Families facing chronic illness face constant worries about treatments, lifestyle adjustments, dealing with the medical establishment, finances, changes in regimens or routines, not to mention dealing with serious medical events themselves. Communication gets especially tricky when children enter the picture.
“Parents always need to keep in mind that children hear and observe, even when you think they don’t,” says Gary McClain, PhD, president and CEO of resource site JustGotDiagnosed.com, which help patients come to terms with the diagnosis of serious illness. “Children often hear and overhear things you might be trying to keep from them. When it comes to chronic illnesses, the best option is to be as open as possible about what’s happening, whether it’s to the child itself, or another family member.”
Children often hold back on expressing what they fear will cause their parents to become upset, but those unspoken thoughts and feelings don’t just evaporate away. In fact they can lead to lead to assumptions and distortions that are far more serious than the situational reality.
According to McLain, it’s extremely important that parents are clear with their own feelings, so they can be open to their kids’ feelings.
“Don’t forget that all children in the family are affected by chronic conditions, so bring them into the discussion,” McLain says. “They are dealing with the same issues and will also need some adult guidance.”
There are many impediments to open communication when it comes to talking to children and others about chronic conditions. These “elephants in the room” include feelings of anger, guilt, grief, helplessness and fear. To help foster healthy family communications, McClain offers up several tips for communicating with family members, especially children, in households where a member has chronic illness.
• Practice listening and show off what you learned.
• Encourage children to develop their own coping skills.
• Offer guidance, but also allow for discussion.
• Be a role model.
• Create family routines and rituals, because regular routines reduce stress.
• Routines should be predictable and consistent.
• Rituals (holidays, weekends, vacations) should allow for all family members to participate equally, based on their strengths.
• Always offer choices and explain boundaries.
• Where possible, allow for some choices in routines, healthcare, diet, which will provide a sense of control.
• Explain your boundaries and listen to the other side, too.
• Teach children to be their own advocates.
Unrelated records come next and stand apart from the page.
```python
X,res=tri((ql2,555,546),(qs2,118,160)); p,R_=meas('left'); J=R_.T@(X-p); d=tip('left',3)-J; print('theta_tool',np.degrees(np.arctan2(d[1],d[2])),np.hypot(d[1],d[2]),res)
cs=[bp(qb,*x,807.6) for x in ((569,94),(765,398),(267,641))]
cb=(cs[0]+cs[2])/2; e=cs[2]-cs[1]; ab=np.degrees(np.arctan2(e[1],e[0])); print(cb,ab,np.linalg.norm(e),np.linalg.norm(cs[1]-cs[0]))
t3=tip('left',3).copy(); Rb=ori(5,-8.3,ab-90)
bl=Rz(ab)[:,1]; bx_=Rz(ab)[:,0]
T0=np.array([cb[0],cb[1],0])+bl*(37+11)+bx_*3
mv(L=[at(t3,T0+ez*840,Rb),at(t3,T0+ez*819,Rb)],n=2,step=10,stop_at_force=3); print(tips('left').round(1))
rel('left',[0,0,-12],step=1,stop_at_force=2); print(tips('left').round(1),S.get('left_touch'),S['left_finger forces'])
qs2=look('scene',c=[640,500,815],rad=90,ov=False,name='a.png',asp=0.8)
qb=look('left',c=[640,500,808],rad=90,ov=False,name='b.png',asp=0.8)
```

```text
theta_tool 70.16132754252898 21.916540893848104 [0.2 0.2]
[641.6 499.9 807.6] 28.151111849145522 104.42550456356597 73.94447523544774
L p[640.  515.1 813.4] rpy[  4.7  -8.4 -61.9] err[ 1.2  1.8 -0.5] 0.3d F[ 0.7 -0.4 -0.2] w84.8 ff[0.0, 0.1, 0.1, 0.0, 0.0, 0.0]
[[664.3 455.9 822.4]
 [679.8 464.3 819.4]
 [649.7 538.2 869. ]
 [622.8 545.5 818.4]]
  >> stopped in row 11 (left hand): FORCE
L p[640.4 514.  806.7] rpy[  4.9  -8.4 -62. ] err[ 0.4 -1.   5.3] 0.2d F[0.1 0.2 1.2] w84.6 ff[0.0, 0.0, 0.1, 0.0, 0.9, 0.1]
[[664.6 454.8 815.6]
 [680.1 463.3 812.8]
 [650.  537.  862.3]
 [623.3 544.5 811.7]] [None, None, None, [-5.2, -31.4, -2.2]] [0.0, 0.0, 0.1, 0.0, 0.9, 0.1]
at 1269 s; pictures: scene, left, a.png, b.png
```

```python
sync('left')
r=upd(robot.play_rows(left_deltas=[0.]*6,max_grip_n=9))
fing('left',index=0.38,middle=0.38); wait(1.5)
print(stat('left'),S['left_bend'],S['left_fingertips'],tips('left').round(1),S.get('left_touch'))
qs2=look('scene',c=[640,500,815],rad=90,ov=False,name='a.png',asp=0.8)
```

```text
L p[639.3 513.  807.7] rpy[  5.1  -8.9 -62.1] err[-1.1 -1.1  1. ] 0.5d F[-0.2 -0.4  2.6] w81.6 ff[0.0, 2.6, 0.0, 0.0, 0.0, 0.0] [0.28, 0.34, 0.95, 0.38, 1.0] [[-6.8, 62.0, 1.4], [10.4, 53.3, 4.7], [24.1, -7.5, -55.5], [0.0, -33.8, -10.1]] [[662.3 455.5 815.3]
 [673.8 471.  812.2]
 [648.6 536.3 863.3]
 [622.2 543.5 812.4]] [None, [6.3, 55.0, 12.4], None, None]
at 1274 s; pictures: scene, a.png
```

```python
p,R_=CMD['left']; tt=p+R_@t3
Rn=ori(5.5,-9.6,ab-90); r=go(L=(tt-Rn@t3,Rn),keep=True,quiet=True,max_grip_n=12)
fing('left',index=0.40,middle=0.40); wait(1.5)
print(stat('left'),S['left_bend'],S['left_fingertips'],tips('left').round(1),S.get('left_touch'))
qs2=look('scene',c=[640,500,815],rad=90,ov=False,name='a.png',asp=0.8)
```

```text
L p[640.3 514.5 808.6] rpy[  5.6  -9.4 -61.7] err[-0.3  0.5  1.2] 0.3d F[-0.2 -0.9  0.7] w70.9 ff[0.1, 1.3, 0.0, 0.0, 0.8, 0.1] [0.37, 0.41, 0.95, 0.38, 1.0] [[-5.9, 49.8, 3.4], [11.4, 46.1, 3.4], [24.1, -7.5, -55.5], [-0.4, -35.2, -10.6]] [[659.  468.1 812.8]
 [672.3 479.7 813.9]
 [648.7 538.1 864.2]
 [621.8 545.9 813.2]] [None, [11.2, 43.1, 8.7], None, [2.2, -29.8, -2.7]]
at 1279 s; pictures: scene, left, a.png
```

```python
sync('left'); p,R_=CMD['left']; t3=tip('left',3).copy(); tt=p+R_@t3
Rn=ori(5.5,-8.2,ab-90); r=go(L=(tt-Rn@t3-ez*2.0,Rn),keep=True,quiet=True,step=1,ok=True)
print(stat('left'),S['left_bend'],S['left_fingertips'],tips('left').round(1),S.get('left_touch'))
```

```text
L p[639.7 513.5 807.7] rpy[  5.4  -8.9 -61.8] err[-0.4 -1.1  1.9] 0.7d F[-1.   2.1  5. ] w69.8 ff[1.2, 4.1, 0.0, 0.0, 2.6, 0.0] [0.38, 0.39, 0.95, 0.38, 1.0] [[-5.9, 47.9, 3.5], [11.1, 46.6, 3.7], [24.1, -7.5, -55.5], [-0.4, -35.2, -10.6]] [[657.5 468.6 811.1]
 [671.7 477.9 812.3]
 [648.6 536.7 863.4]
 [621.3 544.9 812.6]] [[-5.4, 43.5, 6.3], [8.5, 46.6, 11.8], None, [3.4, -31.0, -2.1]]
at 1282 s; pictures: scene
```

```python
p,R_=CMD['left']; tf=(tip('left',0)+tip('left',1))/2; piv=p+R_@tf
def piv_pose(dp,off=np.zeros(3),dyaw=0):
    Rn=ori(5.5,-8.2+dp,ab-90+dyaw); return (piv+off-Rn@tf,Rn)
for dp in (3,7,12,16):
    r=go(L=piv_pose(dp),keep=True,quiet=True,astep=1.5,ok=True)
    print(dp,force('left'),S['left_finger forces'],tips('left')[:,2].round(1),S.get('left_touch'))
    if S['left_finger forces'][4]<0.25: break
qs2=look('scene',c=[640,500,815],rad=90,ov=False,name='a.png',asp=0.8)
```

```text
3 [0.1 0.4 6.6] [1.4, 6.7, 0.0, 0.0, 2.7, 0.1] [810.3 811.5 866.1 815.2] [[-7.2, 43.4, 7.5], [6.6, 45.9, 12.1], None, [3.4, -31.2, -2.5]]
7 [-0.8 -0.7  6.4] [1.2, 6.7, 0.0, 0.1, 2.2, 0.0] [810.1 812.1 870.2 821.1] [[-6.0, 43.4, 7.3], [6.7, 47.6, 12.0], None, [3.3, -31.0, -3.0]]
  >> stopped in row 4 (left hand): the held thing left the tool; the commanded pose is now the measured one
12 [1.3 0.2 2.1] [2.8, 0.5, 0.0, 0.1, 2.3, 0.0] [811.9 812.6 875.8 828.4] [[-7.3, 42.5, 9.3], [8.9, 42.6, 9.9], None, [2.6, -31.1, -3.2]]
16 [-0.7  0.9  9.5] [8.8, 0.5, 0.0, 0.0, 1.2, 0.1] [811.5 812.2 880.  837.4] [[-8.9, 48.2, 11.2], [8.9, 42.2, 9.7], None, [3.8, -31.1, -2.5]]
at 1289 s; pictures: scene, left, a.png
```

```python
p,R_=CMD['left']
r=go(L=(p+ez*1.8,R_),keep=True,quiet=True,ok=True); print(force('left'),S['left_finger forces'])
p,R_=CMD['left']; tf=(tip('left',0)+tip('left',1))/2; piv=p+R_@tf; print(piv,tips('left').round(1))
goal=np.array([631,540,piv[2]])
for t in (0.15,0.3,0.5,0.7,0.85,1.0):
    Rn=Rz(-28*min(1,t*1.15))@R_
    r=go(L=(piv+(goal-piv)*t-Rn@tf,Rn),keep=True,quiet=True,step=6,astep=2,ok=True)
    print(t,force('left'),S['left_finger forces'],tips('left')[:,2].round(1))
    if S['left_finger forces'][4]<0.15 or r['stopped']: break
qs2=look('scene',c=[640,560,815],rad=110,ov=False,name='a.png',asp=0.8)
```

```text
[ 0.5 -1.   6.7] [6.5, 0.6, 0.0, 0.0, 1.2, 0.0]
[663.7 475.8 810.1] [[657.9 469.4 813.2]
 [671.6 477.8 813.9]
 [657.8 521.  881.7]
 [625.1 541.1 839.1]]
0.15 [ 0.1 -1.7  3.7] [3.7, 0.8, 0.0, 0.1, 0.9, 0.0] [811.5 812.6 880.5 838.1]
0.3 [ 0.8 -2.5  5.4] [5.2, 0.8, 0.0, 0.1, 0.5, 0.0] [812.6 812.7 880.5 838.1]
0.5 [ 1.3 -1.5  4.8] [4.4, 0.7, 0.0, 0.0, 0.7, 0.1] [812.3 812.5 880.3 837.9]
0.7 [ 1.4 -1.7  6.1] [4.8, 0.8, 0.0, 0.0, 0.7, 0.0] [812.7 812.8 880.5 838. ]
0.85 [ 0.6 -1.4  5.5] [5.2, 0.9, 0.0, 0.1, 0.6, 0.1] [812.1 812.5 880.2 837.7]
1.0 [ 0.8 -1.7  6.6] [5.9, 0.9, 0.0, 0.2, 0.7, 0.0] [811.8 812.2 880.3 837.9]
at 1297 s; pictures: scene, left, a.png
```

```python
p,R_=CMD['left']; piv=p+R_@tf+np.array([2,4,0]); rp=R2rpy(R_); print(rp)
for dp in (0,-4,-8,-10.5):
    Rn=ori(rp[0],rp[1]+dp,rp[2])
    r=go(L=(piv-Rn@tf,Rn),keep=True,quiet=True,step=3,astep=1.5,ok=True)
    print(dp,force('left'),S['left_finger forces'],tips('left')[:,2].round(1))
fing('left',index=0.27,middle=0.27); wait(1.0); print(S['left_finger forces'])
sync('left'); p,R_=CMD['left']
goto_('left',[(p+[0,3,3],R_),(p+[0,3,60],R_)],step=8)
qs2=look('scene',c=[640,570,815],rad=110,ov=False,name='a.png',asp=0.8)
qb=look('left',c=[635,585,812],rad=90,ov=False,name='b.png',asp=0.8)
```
• Teach kids to deal with questions and comments from friends, teachers, other adults.
• Role play in a way that is comfortable and affirming, which might mean talking about “what is” rather than what “should be.”
• Don’t let any “elephants” (i.e., unstated secrets) hide around the house without exposing and discussing them openly.
“Above all family caregivers need to learn how to show themselves as much compassion as they do the person they are caring for and the children in the home,” McClain says. “When people are caught up in their own unrecognized feelings, that’s what they end up communicating to others. It’s crucial to keep in mind that we communicate not only through words, but also through our actions and our emotions.
Robin Waxenberg is a freelance writer.